Source DB:  PubMed          Journal:  Case Rep Ophthalmol Med


1. Introduction

Juvenile Idiopathic Arthritis (JIA) is the most common systemic disease associated with uveitis in childhood. A significant number of patients have already been affected by ocular complications at the time of the diagnosis of uveitis.

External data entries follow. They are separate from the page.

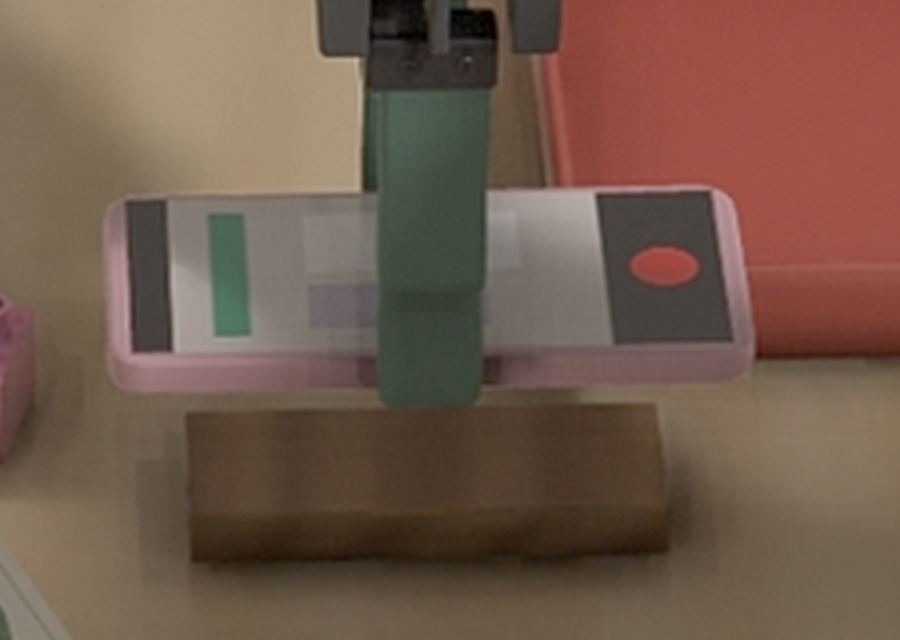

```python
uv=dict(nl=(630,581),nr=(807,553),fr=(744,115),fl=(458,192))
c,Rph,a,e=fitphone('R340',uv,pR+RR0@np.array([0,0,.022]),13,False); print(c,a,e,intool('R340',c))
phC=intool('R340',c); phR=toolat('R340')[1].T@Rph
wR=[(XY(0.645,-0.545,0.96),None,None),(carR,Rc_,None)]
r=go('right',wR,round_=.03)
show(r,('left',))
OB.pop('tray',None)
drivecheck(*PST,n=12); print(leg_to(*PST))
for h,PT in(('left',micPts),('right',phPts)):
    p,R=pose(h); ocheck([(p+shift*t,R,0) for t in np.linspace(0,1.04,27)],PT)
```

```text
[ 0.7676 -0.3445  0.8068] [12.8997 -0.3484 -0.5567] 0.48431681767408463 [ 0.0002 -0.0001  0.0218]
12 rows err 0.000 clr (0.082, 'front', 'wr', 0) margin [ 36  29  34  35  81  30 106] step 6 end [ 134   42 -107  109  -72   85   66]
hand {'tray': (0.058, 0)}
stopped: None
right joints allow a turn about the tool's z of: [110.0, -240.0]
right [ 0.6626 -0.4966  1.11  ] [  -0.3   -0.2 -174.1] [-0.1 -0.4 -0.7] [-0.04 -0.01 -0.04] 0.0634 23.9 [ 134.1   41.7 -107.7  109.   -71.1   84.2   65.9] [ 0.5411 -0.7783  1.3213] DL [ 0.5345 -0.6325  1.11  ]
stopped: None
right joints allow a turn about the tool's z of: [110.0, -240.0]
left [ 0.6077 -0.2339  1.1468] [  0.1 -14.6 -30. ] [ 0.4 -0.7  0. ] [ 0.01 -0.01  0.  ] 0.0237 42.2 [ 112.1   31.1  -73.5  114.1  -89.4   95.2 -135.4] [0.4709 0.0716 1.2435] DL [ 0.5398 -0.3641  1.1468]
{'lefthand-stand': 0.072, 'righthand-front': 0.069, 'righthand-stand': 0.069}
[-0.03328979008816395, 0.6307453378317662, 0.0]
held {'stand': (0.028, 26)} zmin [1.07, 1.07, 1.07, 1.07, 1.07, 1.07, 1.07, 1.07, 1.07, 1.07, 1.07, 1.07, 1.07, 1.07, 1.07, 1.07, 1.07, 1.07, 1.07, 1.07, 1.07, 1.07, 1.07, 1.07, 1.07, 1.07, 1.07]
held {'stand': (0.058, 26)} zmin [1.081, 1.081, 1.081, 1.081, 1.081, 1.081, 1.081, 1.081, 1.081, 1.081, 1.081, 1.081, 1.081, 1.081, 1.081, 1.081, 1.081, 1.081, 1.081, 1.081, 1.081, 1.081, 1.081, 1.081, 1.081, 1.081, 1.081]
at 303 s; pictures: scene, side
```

The ocular complications and visual loss in these patients were investigated in several studies [1-10]. We reported a clinical series of three patients affected by long-term JIA-uveitis with a follow-up of 16 years who developed unusual retinal vessel pattern modifications localized around the optic disc.

2. Materials and Method

This study evaluated three patients with diagnosis of JIA-uveitis followed at the University of Rome “Sapienza” from 1998 to 2014. The patients were classified according to the criteria of the International League against Rheumatism (ILAR) [11] and with the International Uveitis Study Group recommendations (IUSG) [12]. Retinal vessels were analyzed with fluorescein angiography using Heidelberg Retinal Angiogram-2 (HRA-2; Heidelberg Engineering GmBH, Dossenheim, Germany) for two patients (cases 1 and 2) and the Topcon TRC-50LX retinal camera (Topcon Europe, The Netherlands) in one patient (case 3). A Spectralis Domain OCT (SD-OCT) (Spectralis Family Acquisition Module, V 5.1.6.0; Heidelberg Engineering, Heidelberg, Germany) was performed to evaluate vessel anatomy [13].

3. Case Presentation

Case 1 is a 29-year-old woman with bilateral uveitis onset at 5 years old associated with pauciarticular JIA diagnosed one year before. She referred to our centre at the age of six with bilateral cataract, band keratopathy, and glaucoma. Optic disc edema was detected by ocular B-scan echography. Anti-nuclear antibody (ANA) was positive (1 : 80) and rheumatoid factor (RF) negative. Haplotype HLA-B27 and DR11 antigens were absent. At the age of ten, phacoemulsification was performed in the right eye. During the follow-up, she developed several episodes of macular edema. To control eye inflammation, topical oral and peribulbar steroids were administered. Glaucoma was managed by topical drops. At 25 years old, right fundus examination underlined a sheathing-like aspect of vessels at the emergence of the optic disc. The left eye was not evaluable due to media opacities. Fundus photography, FA, and SD-OCT were performed (Figure 1).
Figure 1

Case 1. (a) Fundus photography confirmed visible sheathed vessels. (b) FA; posterior pole showed a normal appearance of vessel walls and flow; no sheathing or leakage of dye was observed at any time. Window effect appears in the foveal area due to atrophy of retinal pigment epithelium subsequent to chronic macular edema. (c) SD-OCT line scan showed very reflective vessel wall. The hyperreflection involves the entire vessel walls, and there is no difference in reflectivity between veins and arteries. Vessel lumen appears patent, and the internal hourglass configuration is blurred, but identifiable.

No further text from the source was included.